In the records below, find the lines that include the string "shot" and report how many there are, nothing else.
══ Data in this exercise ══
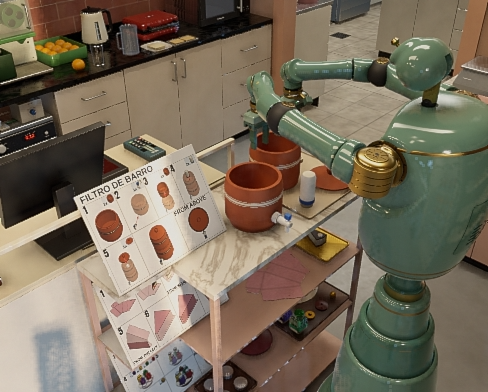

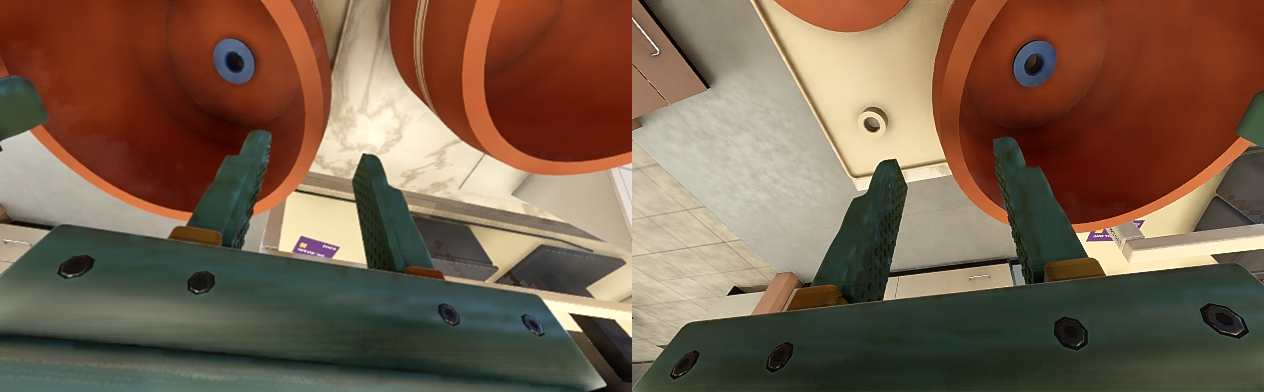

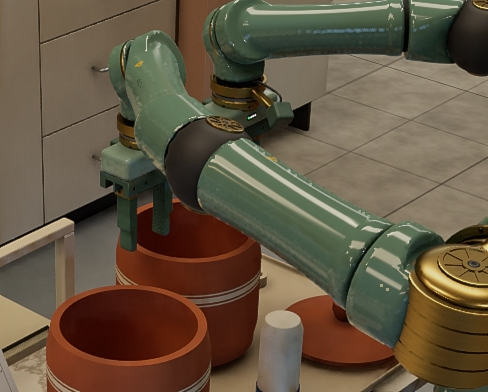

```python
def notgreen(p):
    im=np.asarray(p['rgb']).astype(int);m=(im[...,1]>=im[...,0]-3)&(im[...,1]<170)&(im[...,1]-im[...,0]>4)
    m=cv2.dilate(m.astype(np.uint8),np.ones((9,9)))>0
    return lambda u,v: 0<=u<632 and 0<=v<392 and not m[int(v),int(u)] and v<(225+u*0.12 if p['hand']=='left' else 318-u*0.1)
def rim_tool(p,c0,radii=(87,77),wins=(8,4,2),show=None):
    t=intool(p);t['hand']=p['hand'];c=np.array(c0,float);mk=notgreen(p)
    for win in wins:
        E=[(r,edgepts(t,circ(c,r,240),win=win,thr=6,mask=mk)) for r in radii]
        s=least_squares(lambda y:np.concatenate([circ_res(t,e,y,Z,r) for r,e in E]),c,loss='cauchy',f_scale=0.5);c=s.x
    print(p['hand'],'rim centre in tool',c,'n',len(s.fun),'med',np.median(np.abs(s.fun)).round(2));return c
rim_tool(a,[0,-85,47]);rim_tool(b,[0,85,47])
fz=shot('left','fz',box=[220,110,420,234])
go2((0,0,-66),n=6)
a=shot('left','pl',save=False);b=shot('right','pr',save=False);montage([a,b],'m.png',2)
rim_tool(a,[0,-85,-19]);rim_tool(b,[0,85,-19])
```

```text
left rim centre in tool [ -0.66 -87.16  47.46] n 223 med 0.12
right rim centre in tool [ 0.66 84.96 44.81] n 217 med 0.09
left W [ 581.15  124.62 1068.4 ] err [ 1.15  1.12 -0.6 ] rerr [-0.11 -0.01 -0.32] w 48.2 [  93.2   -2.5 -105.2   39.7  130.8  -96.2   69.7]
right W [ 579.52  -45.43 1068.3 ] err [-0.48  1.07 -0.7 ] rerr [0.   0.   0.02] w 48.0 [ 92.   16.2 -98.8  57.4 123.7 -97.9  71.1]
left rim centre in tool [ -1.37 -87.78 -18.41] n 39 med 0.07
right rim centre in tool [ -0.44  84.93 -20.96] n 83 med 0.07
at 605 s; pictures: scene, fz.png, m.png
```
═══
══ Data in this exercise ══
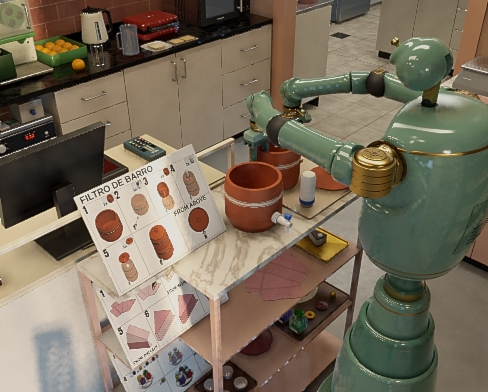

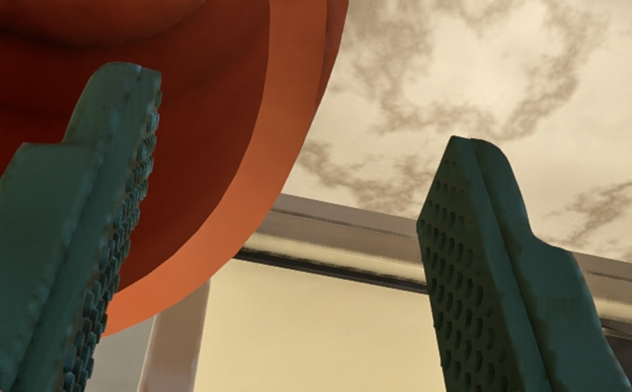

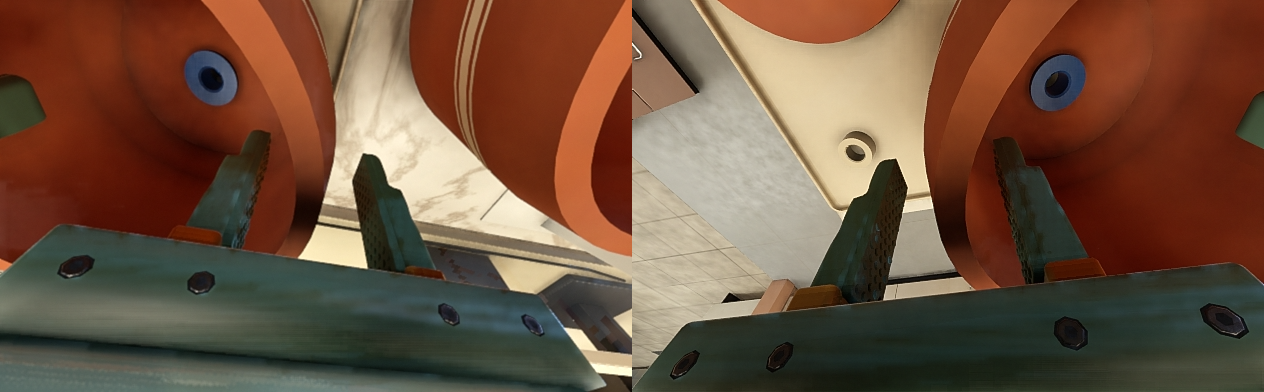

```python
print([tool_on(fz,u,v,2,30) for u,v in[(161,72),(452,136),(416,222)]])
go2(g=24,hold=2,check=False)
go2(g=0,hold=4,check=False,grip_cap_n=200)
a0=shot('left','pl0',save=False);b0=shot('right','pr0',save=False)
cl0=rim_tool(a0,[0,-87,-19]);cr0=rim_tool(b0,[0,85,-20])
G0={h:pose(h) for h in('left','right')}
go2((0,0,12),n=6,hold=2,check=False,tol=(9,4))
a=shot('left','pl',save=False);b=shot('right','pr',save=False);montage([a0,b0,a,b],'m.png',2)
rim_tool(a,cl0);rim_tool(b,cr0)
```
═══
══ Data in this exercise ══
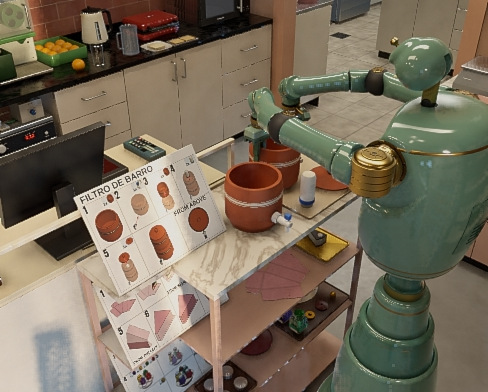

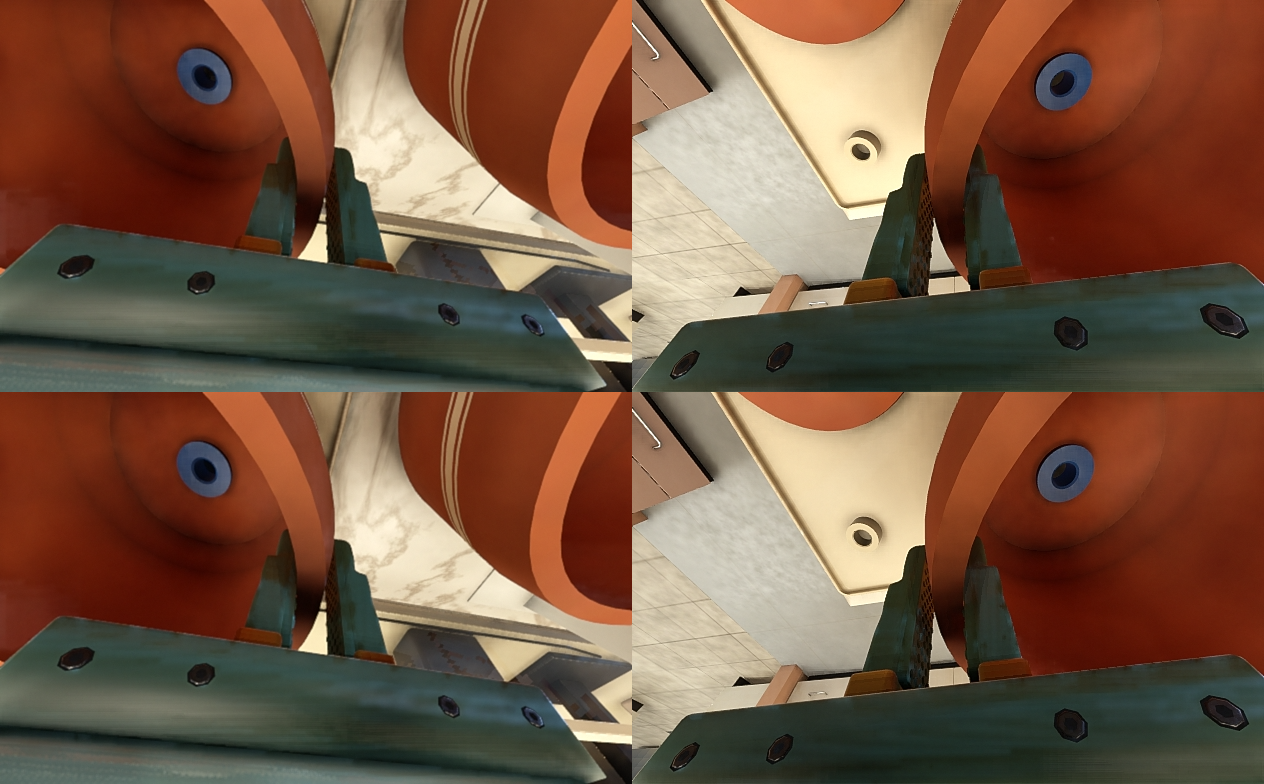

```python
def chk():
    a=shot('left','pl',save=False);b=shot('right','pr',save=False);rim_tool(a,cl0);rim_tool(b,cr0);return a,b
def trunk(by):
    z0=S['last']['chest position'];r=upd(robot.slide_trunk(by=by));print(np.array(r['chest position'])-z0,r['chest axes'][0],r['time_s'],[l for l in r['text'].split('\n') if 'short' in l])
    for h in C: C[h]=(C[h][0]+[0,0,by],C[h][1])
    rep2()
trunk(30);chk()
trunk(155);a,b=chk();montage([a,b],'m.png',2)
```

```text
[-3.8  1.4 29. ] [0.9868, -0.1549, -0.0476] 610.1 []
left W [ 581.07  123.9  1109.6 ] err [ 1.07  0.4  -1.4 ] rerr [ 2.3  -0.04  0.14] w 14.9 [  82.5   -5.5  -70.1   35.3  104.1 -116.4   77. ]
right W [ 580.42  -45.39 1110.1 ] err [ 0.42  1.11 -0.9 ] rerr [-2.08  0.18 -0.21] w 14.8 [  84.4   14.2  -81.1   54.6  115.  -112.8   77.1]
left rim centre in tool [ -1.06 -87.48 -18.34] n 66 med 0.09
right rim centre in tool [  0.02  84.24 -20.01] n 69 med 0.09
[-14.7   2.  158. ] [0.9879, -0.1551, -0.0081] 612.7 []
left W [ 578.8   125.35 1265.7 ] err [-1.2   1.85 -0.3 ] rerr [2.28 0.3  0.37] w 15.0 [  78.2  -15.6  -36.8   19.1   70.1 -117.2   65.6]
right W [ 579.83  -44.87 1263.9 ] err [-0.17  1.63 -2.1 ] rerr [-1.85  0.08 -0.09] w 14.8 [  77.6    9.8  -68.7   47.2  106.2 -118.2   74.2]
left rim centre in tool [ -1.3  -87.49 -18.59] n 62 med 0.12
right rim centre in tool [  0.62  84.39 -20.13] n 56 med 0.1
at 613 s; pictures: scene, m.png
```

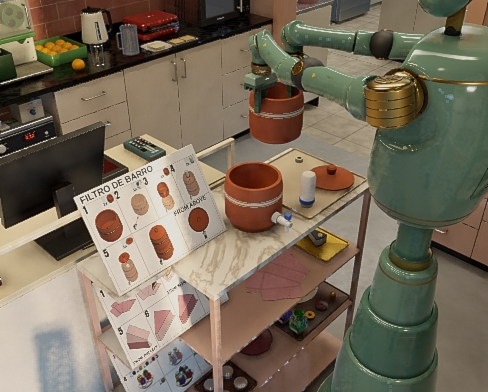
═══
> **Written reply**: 5